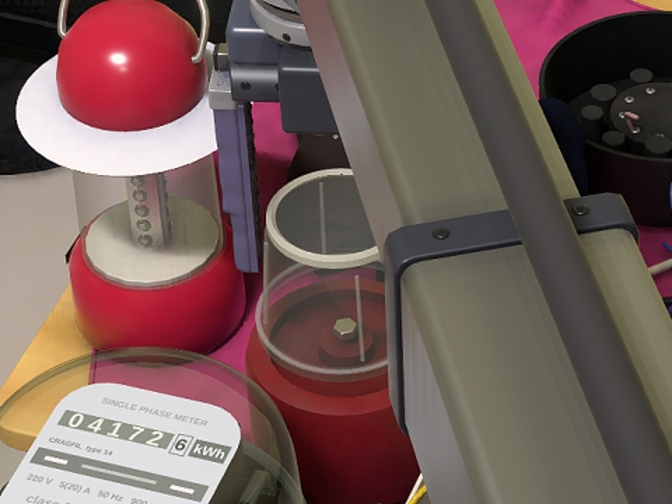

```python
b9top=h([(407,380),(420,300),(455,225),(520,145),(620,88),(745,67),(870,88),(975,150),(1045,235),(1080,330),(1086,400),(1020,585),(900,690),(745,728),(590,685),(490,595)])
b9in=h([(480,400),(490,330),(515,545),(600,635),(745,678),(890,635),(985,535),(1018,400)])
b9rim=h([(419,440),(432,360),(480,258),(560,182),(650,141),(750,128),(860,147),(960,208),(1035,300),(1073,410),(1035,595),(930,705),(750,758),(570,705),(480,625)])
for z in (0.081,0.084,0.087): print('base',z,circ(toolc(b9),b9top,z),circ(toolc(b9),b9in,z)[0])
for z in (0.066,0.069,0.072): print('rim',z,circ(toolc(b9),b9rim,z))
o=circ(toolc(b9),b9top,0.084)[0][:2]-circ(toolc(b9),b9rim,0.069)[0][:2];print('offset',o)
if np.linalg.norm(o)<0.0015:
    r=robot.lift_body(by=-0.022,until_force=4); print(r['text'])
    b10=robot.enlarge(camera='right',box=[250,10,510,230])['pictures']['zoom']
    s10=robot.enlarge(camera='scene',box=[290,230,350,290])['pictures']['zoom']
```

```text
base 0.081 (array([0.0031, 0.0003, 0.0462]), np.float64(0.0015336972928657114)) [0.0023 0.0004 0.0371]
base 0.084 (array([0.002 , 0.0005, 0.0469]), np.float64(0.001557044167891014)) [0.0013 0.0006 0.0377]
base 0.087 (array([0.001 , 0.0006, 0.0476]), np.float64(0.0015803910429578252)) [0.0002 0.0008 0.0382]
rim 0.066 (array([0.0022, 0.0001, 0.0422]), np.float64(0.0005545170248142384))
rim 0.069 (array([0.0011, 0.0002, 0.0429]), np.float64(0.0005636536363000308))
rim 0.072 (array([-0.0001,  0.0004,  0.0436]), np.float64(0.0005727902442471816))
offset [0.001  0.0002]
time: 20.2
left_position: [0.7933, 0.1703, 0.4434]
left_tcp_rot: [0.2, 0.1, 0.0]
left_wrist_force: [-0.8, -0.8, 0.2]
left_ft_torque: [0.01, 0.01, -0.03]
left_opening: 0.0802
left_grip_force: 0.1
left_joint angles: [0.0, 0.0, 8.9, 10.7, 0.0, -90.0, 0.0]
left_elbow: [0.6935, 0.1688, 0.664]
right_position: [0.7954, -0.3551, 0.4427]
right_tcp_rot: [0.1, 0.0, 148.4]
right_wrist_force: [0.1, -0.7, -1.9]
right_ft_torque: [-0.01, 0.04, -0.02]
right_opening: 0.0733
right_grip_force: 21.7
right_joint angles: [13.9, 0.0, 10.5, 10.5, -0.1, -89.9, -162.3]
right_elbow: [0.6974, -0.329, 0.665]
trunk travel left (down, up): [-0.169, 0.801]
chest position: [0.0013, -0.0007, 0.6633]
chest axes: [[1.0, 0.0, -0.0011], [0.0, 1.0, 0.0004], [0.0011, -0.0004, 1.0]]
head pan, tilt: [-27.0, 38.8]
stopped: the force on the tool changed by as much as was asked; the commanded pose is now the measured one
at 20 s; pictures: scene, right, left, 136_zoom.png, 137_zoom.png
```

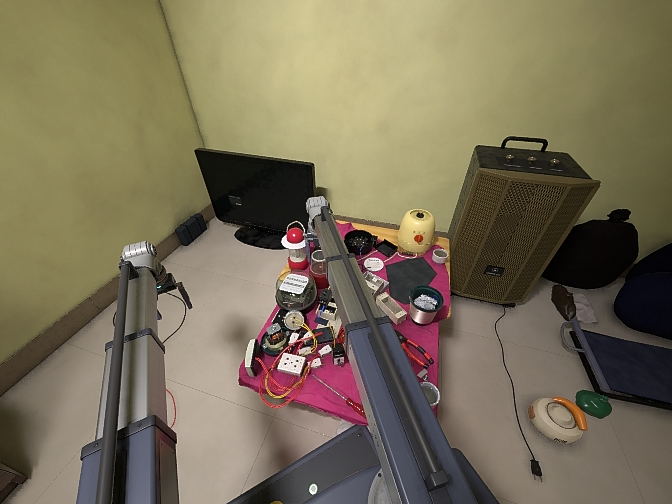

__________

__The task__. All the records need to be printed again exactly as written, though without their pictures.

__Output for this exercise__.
```python
b9top=h([(407,380),(420,300),(455,225),(520,145),(620,88),(745,67),(870,88),(975,150),(1045,235),(1080,330),(1086,400),(1020,585),(900,690),(745,728),(590,685),(490,595)])
b9in=h([(480,400),(490,330),(515,545),(600,635),(745,678),(890,635),(985,535),(1018,400)])
b9rim=h([(419,440),(432,360),(480,258),(560,182),(650,141),(750,128),(860,147),(960,208),(1035,300),(1073,410),(1035,595),(930,705),(750,758),(570,705),(480,625)])
for z in (0.081,0.084,0.087): print('base',z,circ(toolc(b9),b9top,z),circ(toolc(b9),b9in,z)[0])
for z in (0.066,0.069,0.072): print('rim',z,circ(toolc(b9),b9rim,z))
o=circ(toolc(b9),b9top,0.084)[0][:2]-circ(toolc(b9),b9rim,0.069)[0][:2];print('offset',o)
if np.linalg.norm(o)<0.0015:
    r=robot.lift_body(by=-0.022,until_force=4); print(r['text'])
    b10=robot.enlarge(camera='right',box=[250,10,510,230])['pictures']['zoom']
    s10=robot.enlarge(camera='scene',box=[290,230,350,290])['pictures']['zoom']
```

```text
base 0.081 (array([0.0031, 0.0003, 0.0462]), np.float64(0.0015336972928657114)) [0.0023 0.0004 0.0371]
base 0.084 (array([0.002 , 0.0005, 0.0469]), np.float64(0.001557044167891014)) [0.0013 0.0006 0.0377]
base 0.087 (array([0.001 , 0.0006, 0.0476]), np.float64(0.0015803910429578252)) [0.0002 0.0008 0.0382]
rim 0.066 (array([0.0022, 0.0001, 0.0422]), np.float64(0.0005545170248142384))
rim 0.069 (array([0.0011, 0.0002, 0.0429]), np.float64(0.0005636536363000308))
rim 0.072 (array([-0.0001,  0.0004,  0.0436]), np.float64(0.0005727902442471816))
offset [0.001  0.0002]
time: 20.2
left_position: [0.7933, 0.1703, 0.4434]
left_tcp_rot: [0.2, 0.1, 0.0]
left_wrist_force: [-0.8, -0.8, 0.2]
left_ft_torque: [0.01, 0.01, -0.03]
left_opening: 0.0802
left_grip_force: 0.1
left_joint angles: [0.0, 0.0, 8.9, 10.7, 0.0, -90.0, 0.0]
left_elbow: [0.6935, 0.1688, 0.664]
right_position: [0.7954, -0.3551, 0.4427]
right_tcp_rot: [0.1, 0.0, 148.4]
right_wrist_force: [0.1, -0.7, -1.9]
right_ft_torque: [-0.01, 0.04, -0.02]
right_opening: 0.0733
right_grip_force: 21.7
right_joint angles: [13.9, 0.0, 10.5, 10.5, -0.1, -89.9, -162.3]
right_elbow: [0.6974, -0.329, 0.665]
trunk travel left (down, up): [-0.169, 0.801]
chest position: [0.0013, -0.0007, 0.6633]
chest axes: [[1.0, 0.0, -0.0011], [0.0, 1.0, 0.0004], [0.0011, -0.0004, 1.0]]
head pan, tilt: [-27.0, 38.8]
stopped: the force on the tool changed by as much as was asked; the commanded pose is now the measured one
at 20 s; pictures: scene, right, left, 136_zoom.png, 137_zoom.png
```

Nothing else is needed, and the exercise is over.